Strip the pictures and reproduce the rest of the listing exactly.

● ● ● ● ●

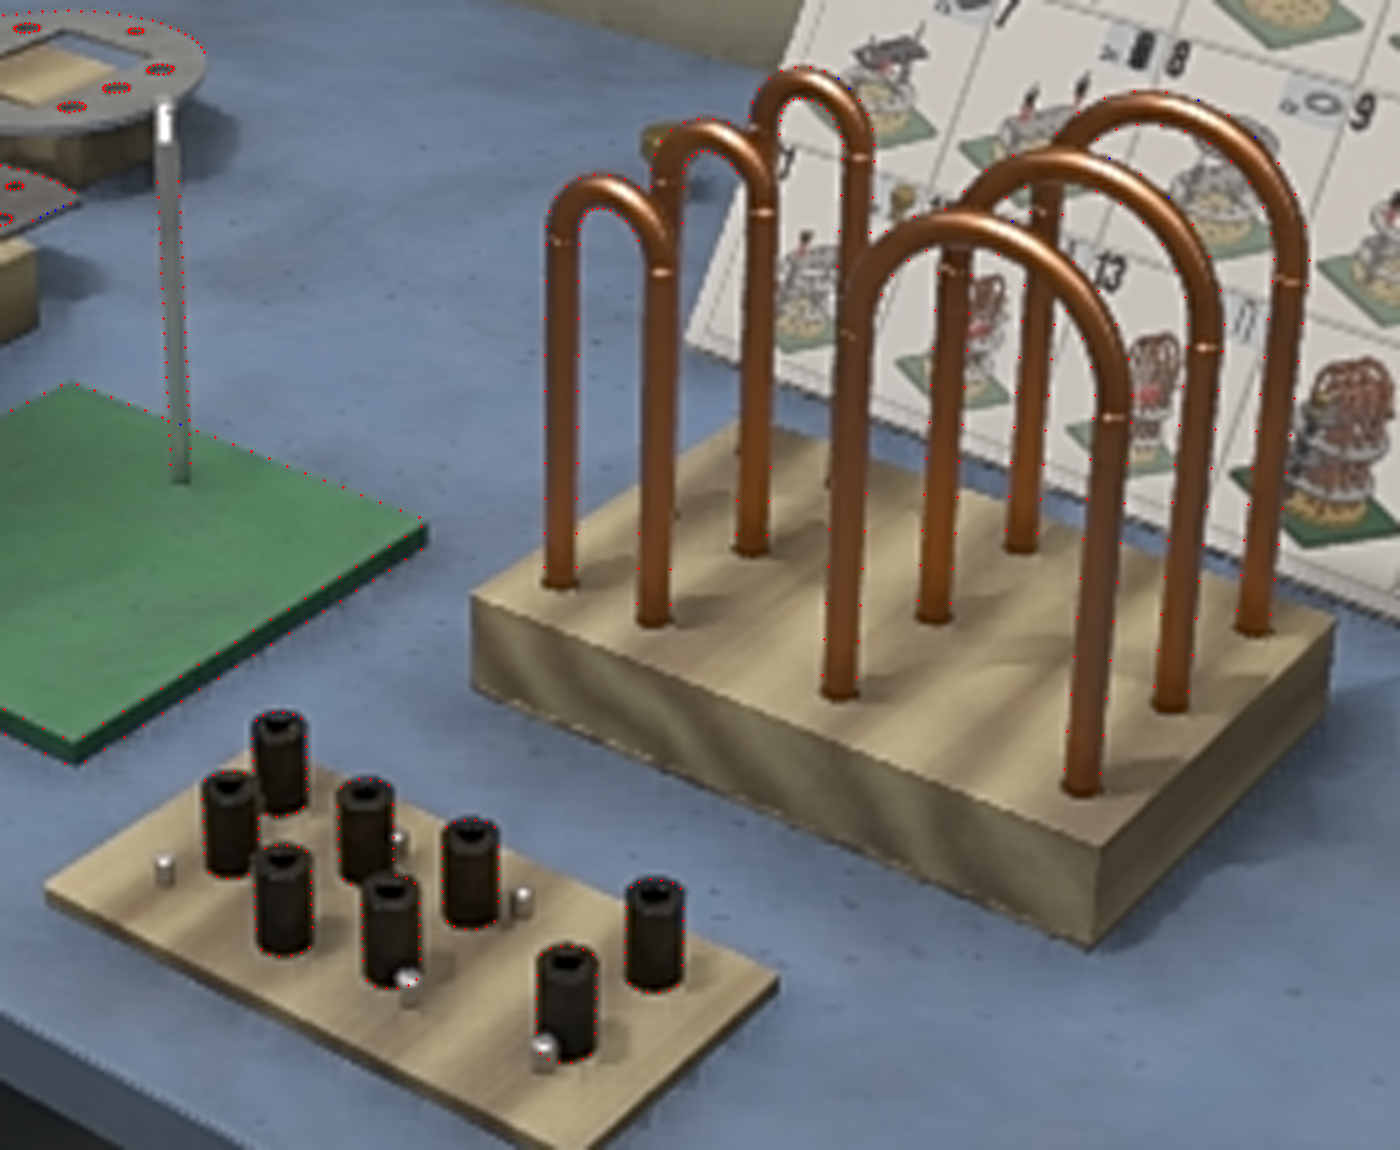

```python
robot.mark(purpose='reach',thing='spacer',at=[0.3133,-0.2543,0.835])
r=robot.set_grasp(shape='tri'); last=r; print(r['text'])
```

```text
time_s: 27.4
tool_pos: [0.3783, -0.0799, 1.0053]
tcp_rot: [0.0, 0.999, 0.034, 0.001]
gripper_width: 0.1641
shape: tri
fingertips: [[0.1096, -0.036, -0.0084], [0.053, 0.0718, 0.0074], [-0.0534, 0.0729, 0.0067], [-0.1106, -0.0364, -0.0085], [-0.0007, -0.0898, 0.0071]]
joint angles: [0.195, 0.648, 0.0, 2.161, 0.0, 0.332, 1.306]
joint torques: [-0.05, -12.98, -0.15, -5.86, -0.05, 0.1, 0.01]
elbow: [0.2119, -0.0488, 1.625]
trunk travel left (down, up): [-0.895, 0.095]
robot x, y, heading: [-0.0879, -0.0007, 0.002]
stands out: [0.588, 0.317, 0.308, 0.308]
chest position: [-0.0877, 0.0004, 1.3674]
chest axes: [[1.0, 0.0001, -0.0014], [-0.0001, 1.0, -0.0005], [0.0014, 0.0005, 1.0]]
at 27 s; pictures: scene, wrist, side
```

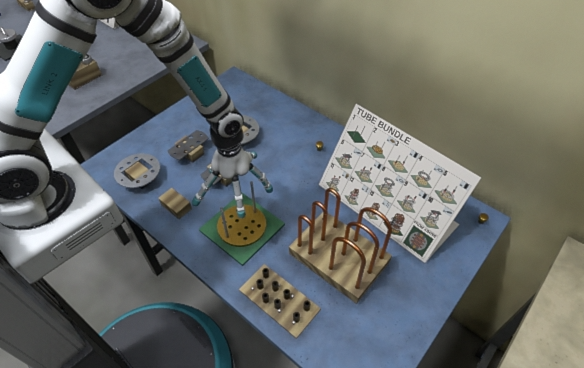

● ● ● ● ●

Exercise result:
```python
robot.mark(purpose='reach',thing='spacer',at=[0.3133,-0.2543,0.835])
r=robot.set_grasp(shape='tri'); last=r; print(r['text'])
```

```text
time_s: 27.4
tool_pos: [0.3783, -0.0799, 1.0053]
tcp_rot: [0.0, 0.999, 0.034, 0.001]
gripper_width: 0.1641
shape: tri
fingertips: [[0.1096, -0.036, -0.0084], [0.053, 0.0718, 0.0074], [-0.0534, 0.0729, 0.0067], [-0.1106, -0.0364, -0.0085], [-0.0007, -0.0898, 0.0071]]
joint angles: [0.195, 0.648, 0.0, 2.161, 0.0, 0.332, 1.306]
joint torques: [-0.05, -12.98, -0.15, -5.86, -0.05, 0.1, 0.01]
elbow: [0.2119, -0.0488, 1.625]
trunk travel left (down, up): [-0.895, 0.095]
robot x, y, heading: [-0.0879, -0.0007, 0.002]
stands out: [0.588, 0.317, 0.308, 0.308]
chest position: [-0.0877, 0.0004, 1.3674]
chest axes: [[1.0, 0.0001, -0.0014], [-0.0001, 1.0, -0.0005], [0.0014, 0.0005, 1.0]]
at 27 s; pictures: scene, wrist, side
```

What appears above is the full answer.